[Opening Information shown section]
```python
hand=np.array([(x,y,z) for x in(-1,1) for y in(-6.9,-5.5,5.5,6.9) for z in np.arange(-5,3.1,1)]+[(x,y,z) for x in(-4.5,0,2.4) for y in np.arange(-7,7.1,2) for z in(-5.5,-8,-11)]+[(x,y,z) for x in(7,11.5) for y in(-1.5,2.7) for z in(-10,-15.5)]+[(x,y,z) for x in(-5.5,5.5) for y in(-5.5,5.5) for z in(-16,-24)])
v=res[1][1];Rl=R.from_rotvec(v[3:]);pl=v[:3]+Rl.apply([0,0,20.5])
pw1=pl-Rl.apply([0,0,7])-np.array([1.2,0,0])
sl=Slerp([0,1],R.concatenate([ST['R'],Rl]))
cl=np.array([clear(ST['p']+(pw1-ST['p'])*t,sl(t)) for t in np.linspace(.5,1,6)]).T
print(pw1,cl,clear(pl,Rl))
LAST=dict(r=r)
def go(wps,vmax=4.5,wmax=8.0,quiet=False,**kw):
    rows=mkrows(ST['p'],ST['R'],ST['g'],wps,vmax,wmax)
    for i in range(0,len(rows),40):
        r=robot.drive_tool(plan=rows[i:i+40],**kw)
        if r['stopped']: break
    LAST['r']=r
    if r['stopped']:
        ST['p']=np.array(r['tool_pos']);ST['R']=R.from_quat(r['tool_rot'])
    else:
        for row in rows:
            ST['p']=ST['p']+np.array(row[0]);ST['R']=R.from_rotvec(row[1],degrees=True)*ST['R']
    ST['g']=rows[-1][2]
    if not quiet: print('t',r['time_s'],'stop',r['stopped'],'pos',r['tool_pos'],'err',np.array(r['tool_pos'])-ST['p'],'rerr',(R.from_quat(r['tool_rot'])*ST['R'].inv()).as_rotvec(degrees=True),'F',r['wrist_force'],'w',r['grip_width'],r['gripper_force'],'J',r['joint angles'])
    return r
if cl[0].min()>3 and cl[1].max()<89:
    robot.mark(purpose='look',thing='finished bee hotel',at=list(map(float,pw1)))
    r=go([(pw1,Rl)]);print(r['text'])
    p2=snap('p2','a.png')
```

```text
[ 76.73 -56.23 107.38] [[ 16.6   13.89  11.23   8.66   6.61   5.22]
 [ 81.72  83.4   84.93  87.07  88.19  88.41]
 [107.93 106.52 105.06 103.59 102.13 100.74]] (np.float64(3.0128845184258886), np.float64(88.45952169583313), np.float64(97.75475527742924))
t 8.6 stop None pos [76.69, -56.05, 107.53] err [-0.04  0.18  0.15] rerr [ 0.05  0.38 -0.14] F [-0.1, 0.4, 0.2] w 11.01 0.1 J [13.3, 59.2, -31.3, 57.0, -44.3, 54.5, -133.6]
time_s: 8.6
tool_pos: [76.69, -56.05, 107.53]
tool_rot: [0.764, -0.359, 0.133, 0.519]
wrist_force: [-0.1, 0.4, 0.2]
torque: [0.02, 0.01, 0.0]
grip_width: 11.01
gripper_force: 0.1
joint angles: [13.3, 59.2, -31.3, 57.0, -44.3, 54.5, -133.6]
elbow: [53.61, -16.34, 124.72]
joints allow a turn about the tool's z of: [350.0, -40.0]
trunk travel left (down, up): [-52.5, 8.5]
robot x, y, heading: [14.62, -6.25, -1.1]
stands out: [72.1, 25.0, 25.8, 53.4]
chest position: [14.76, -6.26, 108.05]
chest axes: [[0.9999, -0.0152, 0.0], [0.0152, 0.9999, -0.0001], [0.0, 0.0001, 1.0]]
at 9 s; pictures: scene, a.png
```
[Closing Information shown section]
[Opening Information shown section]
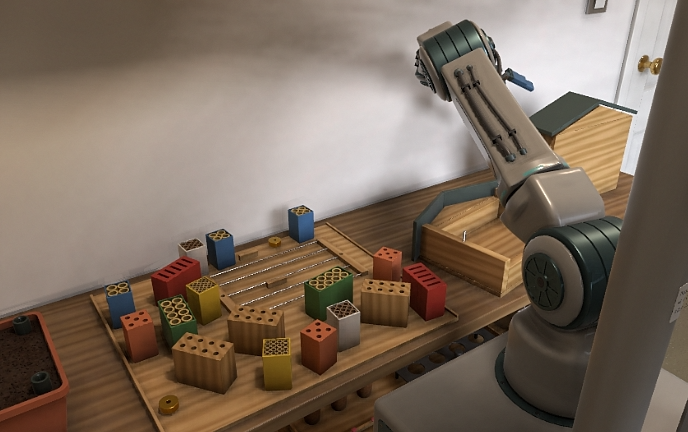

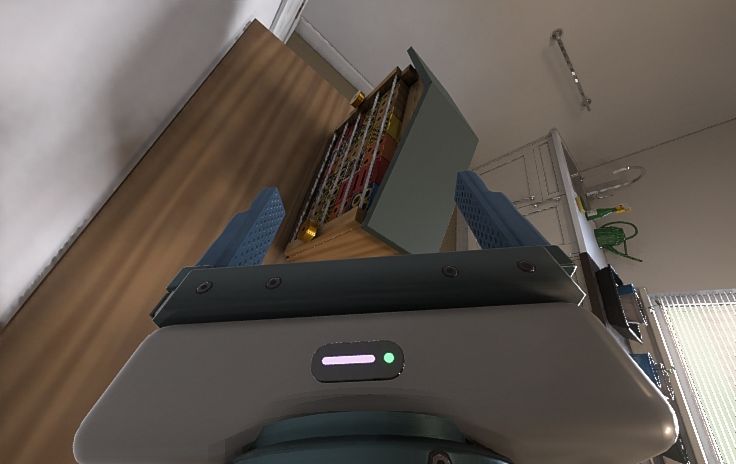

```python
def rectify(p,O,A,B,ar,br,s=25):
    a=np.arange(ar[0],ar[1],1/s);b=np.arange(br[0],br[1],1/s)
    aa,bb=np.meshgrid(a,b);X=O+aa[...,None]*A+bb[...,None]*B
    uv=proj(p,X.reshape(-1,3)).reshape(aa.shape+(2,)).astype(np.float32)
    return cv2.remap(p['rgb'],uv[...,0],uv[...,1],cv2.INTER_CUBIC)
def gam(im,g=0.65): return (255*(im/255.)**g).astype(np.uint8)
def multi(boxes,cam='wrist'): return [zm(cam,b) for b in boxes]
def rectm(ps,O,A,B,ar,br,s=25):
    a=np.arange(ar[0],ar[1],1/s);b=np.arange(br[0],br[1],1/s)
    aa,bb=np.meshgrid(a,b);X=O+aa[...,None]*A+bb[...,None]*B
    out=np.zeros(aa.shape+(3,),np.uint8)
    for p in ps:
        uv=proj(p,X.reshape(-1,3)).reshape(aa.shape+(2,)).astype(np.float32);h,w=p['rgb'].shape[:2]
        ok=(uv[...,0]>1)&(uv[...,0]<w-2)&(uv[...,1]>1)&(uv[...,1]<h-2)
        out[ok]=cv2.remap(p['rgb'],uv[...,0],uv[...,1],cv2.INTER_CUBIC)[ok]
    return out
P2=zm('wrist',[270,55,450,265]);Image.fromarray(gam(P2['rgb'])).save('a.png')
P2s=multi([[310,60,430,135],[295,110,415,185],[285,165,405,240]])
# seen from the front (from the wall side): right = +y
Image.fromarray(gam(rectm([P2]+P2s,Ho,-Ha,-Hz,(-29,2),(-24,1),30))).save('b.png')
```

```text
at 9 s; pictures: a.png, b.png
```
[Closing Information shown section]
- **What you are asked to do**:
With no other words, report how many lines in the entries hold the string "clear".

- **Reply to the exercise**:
2